• AJJ
    909
    Are Forms and forms thought to be incompatible? Can’t material objects be manifestations of Plato’s Forms, while also having form as an essential metaphysical component as conceived by Aristotle? I don’t know their metaphysics well, but at a glance it seems to me that both accounts must (if they are at all) be true; my considerations being that in material objects matter and form are inseparable, and the forms that matter takes must (since both accounts posit a divine intellect) have existed prior to - and so also be separate from - their instantiations. Maybe this is all obvious, but it’s not clear to me why you’d adopt one view but not the other.
  • Terrapin Station
    13.8k
    the forms that matter takes must (since both accounts posit a divine intellect) have existed prior to - and so also be separate from - their instantiations.AJJ

    Because?
  • AJJ
    909


    Because the forms exist within the divine intellect, which is eternal. From what I understand this is the case with both Platonism and Aristotelianism, but there might be an important distinction I’m not aware of.
  • Terrapin Station
    13.8k
    Because the forms exist within the divine intellect, which is eternal. From what I understand this is the case with both Platonism and Aristotelianism, but there might be an important distinction I’m not aware of.AJJ

    Ah, so you're not arguing that in general, "the forms that matter takes must (since both accounts posit a divine intellect) have existed prior to - and so also be separate from - their instantiations," you're saying that per your understanding of both Aristotle and Plato, they both are basically asserting this?

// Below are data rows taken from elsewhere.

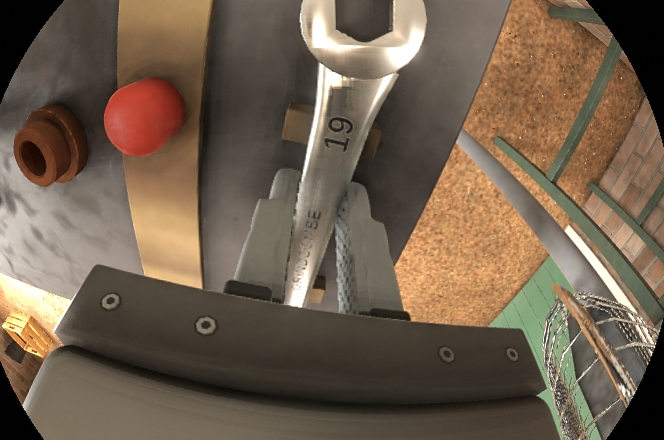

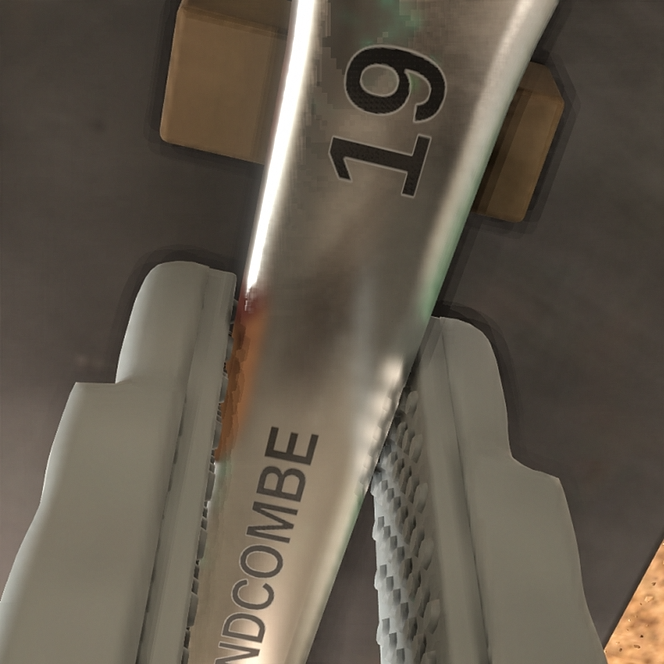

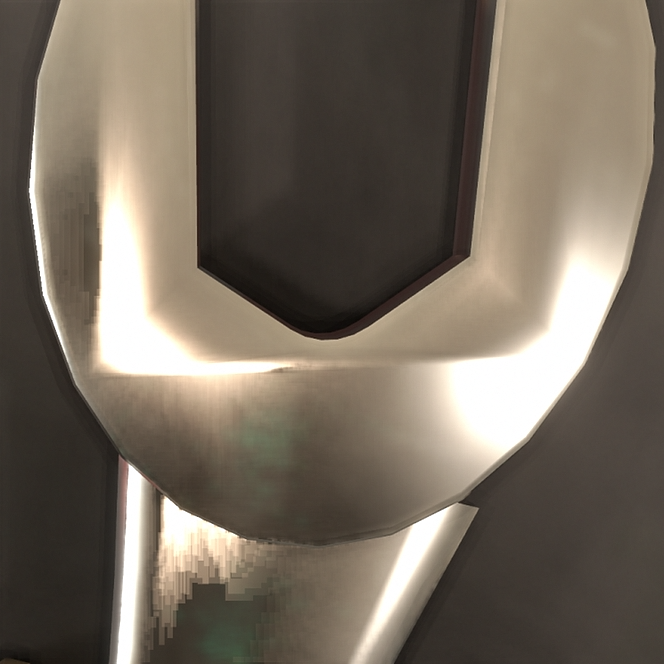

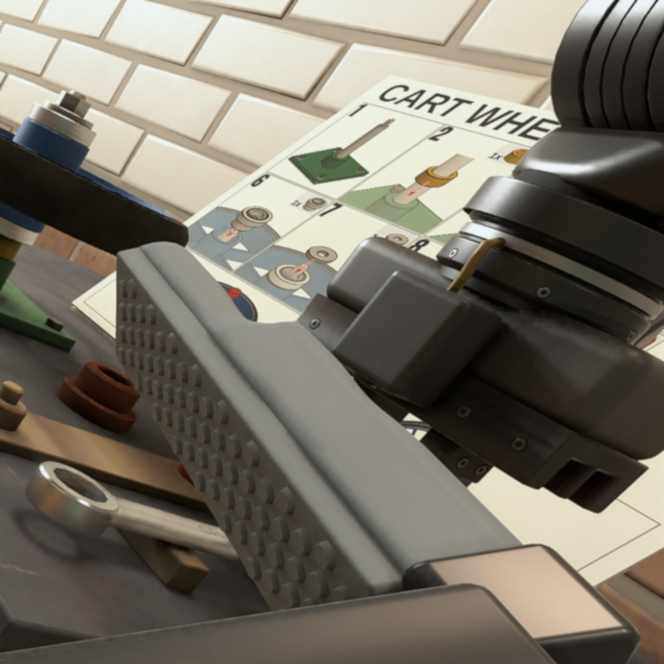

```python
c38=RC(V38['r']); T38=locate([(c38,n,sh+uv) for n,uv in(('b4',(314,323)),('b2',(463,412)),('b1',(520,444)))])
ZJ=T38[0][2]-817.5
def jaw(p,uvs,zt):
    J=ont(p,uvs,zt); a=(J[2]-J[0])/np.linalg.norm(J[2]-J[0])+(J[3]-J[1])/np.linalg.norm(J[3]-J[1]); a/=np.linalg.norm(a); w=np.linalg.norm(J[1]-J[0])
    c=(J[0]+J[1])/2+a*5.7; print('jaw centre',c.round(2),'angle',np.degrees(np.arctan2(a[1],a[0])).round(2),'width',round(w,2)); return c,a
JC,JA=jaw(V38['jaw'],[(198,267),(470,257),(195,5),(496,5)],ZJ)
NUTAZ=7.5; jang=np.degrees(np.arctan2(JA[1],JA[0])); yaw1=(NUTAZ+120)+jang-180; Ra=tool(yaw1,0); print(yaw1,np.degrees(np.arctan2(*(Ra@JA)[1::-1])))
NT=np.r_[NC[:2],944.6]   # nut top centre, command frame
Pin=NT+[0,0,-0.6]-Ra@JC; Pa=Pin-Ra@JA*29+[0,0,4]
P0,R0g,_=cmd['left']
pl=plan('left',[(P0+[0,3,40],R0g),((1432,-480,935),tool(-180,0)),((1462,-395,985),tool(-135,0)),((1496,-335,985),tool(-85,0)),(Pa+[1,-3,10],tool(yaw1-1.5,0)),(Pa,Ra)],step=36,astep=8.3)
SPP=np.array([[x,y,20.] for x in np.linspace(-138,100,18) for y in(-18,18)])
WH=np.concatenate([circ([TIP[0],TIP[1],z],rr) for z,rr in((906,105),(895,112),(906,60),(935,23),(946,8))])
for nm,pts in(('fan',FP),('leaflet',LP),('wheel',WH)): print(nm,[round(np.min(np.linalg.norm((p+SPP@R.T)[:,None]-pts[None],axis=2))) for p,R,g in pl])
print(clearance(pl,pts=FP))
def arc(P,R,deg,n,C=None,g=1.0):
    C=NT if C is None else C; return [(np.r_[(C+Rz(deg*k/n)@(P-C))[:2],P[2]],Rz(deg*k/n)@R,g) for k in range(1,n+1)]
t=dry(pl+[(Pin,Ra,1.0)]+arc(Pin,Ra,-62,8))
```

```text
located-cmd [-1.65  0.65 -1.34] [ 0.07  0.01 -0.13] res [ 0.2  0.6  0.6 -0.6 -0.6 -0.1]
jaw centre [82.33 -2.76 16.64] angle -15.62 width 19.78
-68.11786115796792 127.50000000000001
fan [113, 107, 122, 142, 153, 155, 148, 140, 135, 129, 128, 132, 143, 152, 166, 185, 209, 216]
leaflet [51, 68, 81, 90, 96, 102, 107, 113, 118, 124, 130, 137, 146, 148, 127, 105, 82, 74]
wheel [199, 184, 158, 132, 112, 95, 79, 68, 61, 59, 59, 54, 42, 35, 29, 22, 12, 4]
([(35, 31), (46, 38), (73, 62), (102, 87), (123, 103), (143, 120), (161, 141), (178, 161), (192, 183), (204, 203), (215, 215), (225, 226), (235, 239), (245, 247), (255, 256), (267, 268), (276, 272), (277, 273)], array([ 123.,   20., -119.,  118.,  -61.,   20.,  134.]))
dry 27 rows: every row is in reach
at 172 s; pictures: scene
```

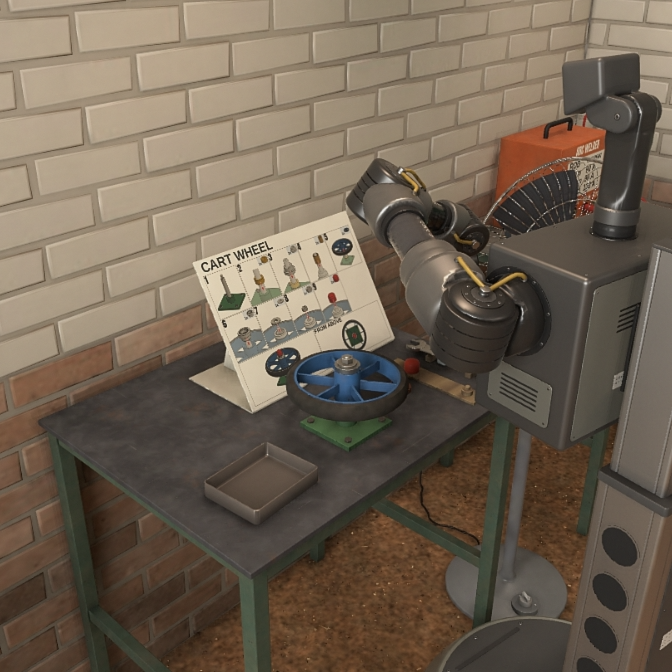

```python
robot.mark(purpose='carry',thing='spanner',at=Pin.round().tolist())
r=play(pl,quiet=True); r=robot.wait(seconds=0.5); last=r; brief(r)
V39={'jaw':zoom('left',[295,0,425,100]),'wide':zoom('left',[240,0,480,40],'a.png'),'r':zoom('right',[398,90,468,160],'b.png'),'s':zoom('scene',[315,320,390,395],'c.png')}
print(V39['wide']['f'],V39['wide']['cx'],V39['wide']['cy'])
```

    If so, I misread you as changing scope for a moment, from a discussion of Aristotle and Plato per se to making a general comment outside of that context.
  • AJJ
    909


    Yeah, my OP is all within the context of their thought. There are Platonic and Aristotelian arguments for the divine intellect though; it’s not just an assertion.
  • tim wood
    8.7k
    There are Platonic and Aristotelian arguments for the divine intellectAJJ
    Not to be at all confused in any way with in any sense any kind of Christian "divine intellect." And not nature either. Maybe a word or two from them on just what they meant by "divine intellect." Or citation would do.
  • AJJ
    909


    What I know about Aristotle I’ve learned from Edward Feser’s books, and about Plato from Dominic O’Meara’s introduction to Plotinus. Here’s something from the latter:

    Given the existence of an intellect independent of the world (a position common to all Aristotelians and Platonists), this intellect must have itself as the object of its thinking. The point had already been made by Aristotle (Metaphysics, 12. 9)... Plotinus separates himself however from Aristotle when he claims that this self-thought in divine intellect is a thinking of the Forms.

    But I don’t see the important difference if forms come from the divine intellect regardless.
  • luckswallowsall
    61
    Aristotle was right: there is only one world. Or, at least, there's no evidence of Plato's Forms. Platonic Ideals are precisely that which we can have no evidence of—just as with Kant's Noumena—so I see absolutely no reason to believe in them.
  • AJJ
    909


    But if you take Aristotle’s metaphysics to be true then you believe in the divine intellect, which is where the forms matter has come from, right? On Plato’s view, as interpreted by Plotinus anyway, the Forms exist within the divine intellect. To my limited understanding the difference appears to be a matter of emphasis.
  • tim wood
    8.7k
    Depends on what you mean by "divine." And unless you find that word in Aristotle and understand its meaning there, my bias would be to discard it as a troublesome anachronism, as being too suggestive of Christian influences, which of course did not exist then.

    My reading about Greek natural science is that nature, itself, was a world of qualities, imprecision, and imperfection. The "forms" were expressions of the perfection that nature seems to point at, but that as nature neither did nor could have. Maybe you can get a sense of why "divine" in this context is at least an interesting word.
  • AJJ
    909


    “Intellect independent of the world” is what I mean by “divine intellect”.
  • tim wood
    8.7k
    I don’t think the word is actually important to what I’m asking. “Intellect independent of the world” is what I mean by “divine intellect”.AJJ
    Ok. Until and unless you offer the Greek term for our consideration, we must understand that by "divine" you do not mean divine.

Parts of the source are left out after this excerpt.